“96 % du XRP à risque quantique peut encore être sauvegardé”

4 Min Read
4 Min Read

Un validateur XRP Ledger connu sous le nom de Vet a publié ce mois-ci une analyse médico-légale de l’exposition quantique du protocole, après avoir analysé l’intégralité de l’historique de ses 7 810 364 comptes.

Les résultats, reproductibles via le référentiel public, indiquent que 76,82 milliards de XRP se trouvent dans des comptes exposés au quantum, mais que le 96 % de ce volume appartient à des comptes actifs avec la possibilité de migrer.

Vet opère sous un pseudonyme, mais son identité en tant que participant à l’écosystème est vérifiable : elle maintient un validateur actif enregistré sur XRPScan sous le domaine xrp.vet, et ses analyses techniques sont régulièrement citées par les médias spécialisés.

Selon le chercheur, un compte est quantiquement vulnérable si et seulement s’il a déjà signé une transactionqui expose votre clé publique dans l’historique des transactions. Les comptes n’ayant jamais émis de transaction signée n’ont pas de clé publique visible et ne représentent donc pas un vecteur d’attaque exploitable.

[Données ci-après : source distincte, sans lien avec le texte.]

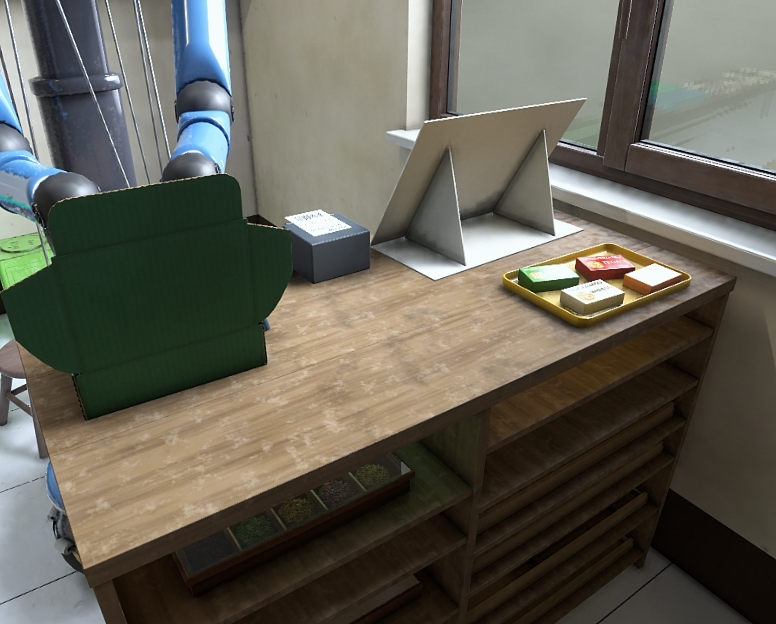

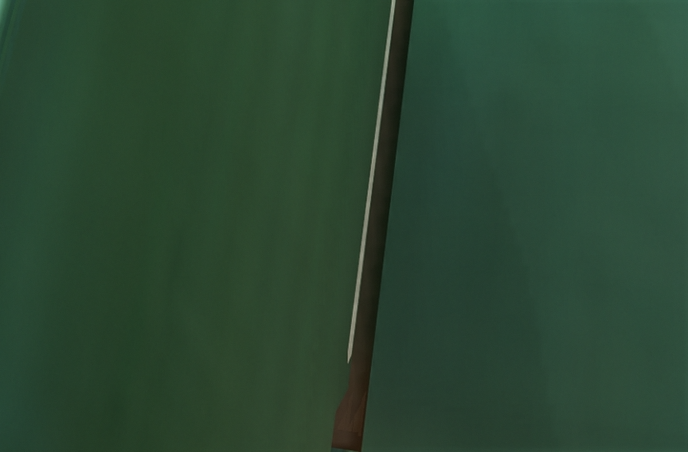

L’analyse établit une distinction opérationnelle entre risque actuel et risque structurel. Le vétérinaire souligne que seul le 0,03 % de la monnaie totale se trouve dans des comptes dormants avec des clés exposées et irrécupérables — ceux dont les propriétaires sont décédés, ont perdu leurs clés ou ont été définitivement interdits d’accès. Contrairement à Bitcoin, où Google Quantum AI estime qu’un ordinateur quantique pourrait dériver une clé privée en moins de neuf minutes et où environ 6,9 millions de BTC ont des clés publiques visibles sur la chaîne, XRPL dispose d’un mécanisme de rotation de clé centralisé qui permet de mettre à jour l’autorité de signature sans déplacer de fonds ni changer d’adresse.

LIRE  Google et Ethereum créent des agents IA qui se font confiance

Le dilemme des fonds dormants

Le résultat le plus délicat de l’analyse n’est pas technique, mais plutôt celui de la gouvernance. vétérinaire suggère que la communauté doit définir quoi faire avec les fonds sur les comptes dont les titulaires ne peuvent pas finaliser la migration : permettre à un attaquant quantique de s’en emparer, ou intervenir collectivement. Le chercheur le décrit comme le « test décisif » (ou test décisif) de la couche sociale de tout réseau face à la menace quantique, et prévient qu’il n’existe pas de réponse technique qui résout automatiquement ce dilemme.

Parallèlement au débat généré par l’analyse, Ripple a présenté le 20 avril une feuille de route en quatre phases pour adapter le XRP Ledger à un scénario post-quantique, avec pour objectif d’achever la transition avant 2028. La phase d’urgence comprend la migration forcée des comptes vers des systèmes résistants aux quantiques grâce à des preuves sans connaissance, au cas où le « Jour Q » arriverait plus tôt que prévu. L’ingénieur Denis Angell a déjà déployé les signatures ML-DSA (CRYSTALS-Dilithium), la norme approuvée par le NIST, sur le testnet AlphaNet en décembre 2025, bien que le réseau principal n’ait pas migré.

Vet conclut que pour qu’un compte soit véritablement sécurisé et opérationnel dans un environnement post-quantique, une configuration multi-signature avec rotation active des clés est nécessaire. La rotation d’une seule clé, souligne-t-il, ne protège que jusqu’au moment où les fonds doivent être dépensés – moment auquel la clé est à nouveau exposée.